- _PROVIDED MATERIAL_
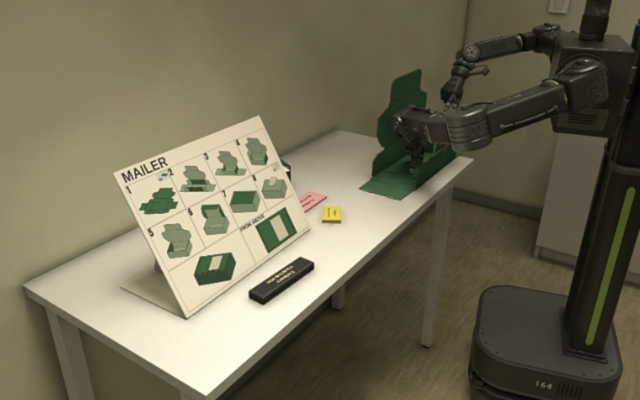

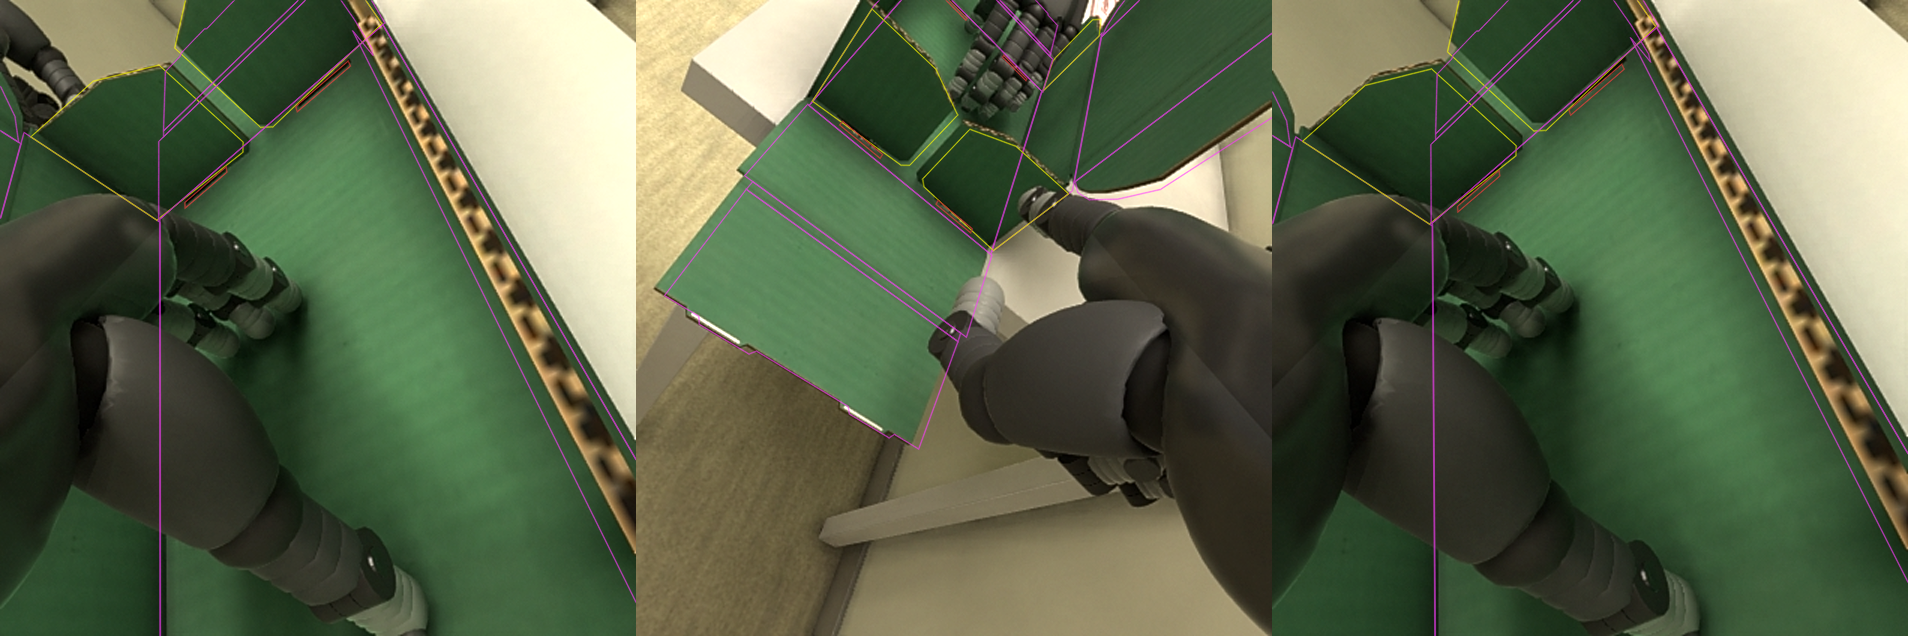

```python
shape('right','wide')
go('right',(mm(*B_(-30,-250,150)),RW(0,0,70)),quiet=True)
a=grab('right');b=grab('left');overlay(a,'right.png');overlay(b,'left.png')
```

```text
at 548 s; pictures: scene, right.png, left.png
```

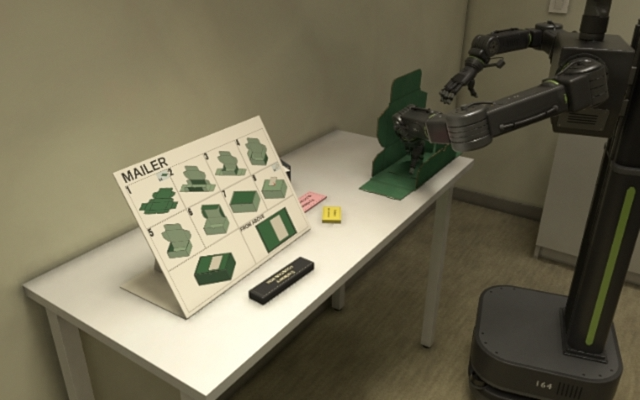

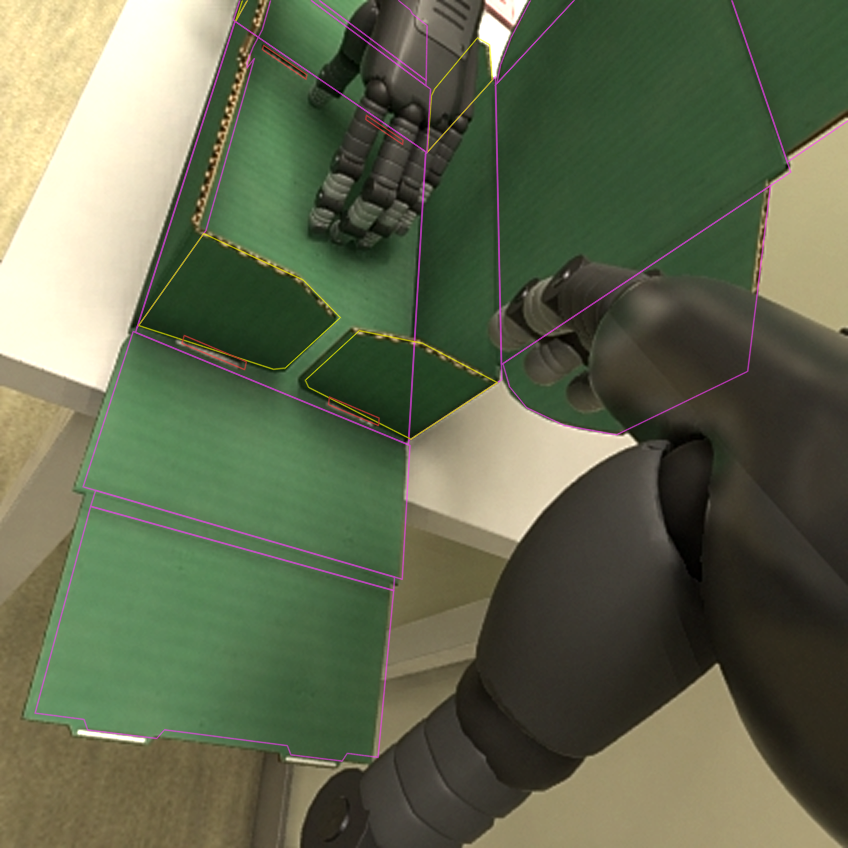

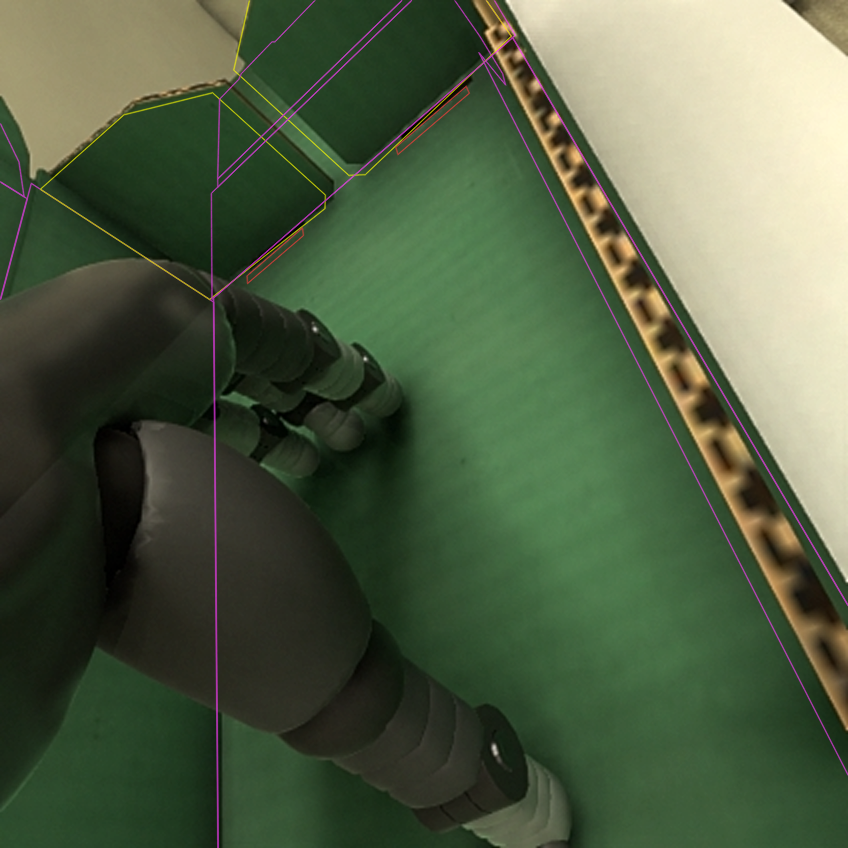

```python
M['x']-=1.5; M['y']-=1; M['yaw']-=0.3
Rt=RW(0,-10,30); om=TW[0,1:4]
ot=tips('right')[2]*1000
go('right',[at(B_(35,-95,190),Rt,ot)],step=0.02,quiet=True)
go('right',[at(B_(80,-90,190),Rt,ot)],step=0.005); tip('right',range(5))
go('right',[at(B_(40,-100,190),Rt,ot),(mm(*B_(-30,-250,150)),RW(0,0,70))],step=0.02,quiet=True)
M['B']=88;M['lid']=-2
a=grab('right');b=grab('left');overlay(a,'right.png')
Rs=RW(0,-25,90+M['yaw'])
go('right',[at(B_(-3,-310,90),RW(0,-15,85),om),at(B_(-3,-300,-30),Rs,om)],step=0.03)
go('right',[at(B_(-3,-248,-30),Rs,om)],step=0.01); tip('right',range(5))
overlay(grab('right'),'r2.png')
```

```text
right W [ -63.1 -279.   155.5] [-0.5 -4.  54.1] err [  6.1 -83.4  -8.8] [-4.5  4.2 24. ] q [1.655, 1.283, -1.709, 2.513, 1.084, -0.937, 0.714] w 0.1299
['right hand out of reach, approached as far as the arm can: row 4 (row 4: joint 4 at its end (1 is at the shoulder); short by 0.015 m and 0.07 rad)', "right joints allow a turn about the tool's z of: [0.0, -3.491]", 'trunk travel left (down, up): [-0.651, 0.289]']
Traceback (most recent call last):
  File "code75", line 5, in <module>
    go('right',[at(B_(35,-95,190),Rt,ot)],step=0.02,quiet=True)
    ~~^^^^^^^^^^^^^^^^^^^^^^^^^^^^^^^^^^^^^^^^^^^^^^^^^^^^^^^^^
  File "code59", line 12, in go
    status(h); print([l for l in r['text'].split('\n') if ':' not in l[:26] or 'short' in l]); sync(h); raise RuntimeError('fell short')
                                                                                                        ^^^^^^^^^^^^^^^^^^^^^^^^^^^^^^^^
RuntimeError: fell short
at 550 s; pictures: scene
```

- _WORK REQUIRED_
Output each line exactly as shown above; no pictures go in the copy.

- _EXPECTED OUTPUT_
```python
shape('right','wide')
go('right',(mm(*B_(-30,-250,150)),RW(0,0,70)),quiet=True)
a=grab('right');b=grab('left');overlay(a,'right.png');overlay(b,'left.png')
```

```text
at 548 s; pictures: scene, right.png, left.png
```




```python
M['x']-=1.5; M['y']-=1; M['yaw']-=0.3
Rt=RW(0,-10,30); om=TW[0,1:4]
ot=tips('right')[2]*1000
go('right',[at(B_(35,-95,190),Rt,ot)],step=0.02,quiet=True)
go('right',[at(B_(80,-90,190),Rt,ot)],step=0.005); tip('right',range(5))
go('right',[at(B_(40,-100,190),Rt,ot),(mm(*B_(-30,-250,150)),RW(0,0,70))],step=0.02,quiet=True)
M['B']=88;M['lid']=-2
a=grab('right');b=grab('left');overlay(a,'right.png')
Rs=RW(0,-25,90+M['yaw'])
go('right',[at(B_(-3,-310,90),RW(0,-15,85),om),at(B_(-3,-300,-30),Rs,om)],step=0.03)
go('right',[at(B_(-3,-248,-30),Rs,om)],step=0.01); tip('right',range(5))
overlay(grab('right'),'r2.png')
```

```text
right W [ -63.1 -279.   155.5] [-0.5 -4.  54.1] err [  6.1 -83.4  -8.8] [-4.5  4.2 24. ] q [1.655, 1.283, -1.709, 2.513, 1.084, -0.937, 0.714] w 0.1299
['right hand out of reach, approached as far as the arm can: row 4 (row 4: joint 4 at its end (1 is at the shoulder); short by 0.015 m and 0.07 rad)', "right joints allow a turn about the tool's z of: [0.0, -3.491]", 'trunk travel left (down, up): [-0.651, 0.289]']
Traceback (most recent call last):
  File "code75", line 5, in <module>
    go('right',[at(B_(35,-95,190),Rt,ot)],step=0.02,quiet=True)
    ~~^^^^^^^^^^^^^^^^^^^^^^^^^^^^^^^^^^^^^^^^^^^^^^^^^^^^^^^^^
  File "code59", line 12, in go
    status(h); print([l for l in r['text'].split('\n') if ':' not in l[:26] or 'short' in l]); sync(h); raise RuntimeError('fell short')
                                                                                                        ^^^^^^^^^^^^^^^^^^^^^^^^^^^^^^^^
RuntimeError: fell short
at 550 s; pictures: scene
```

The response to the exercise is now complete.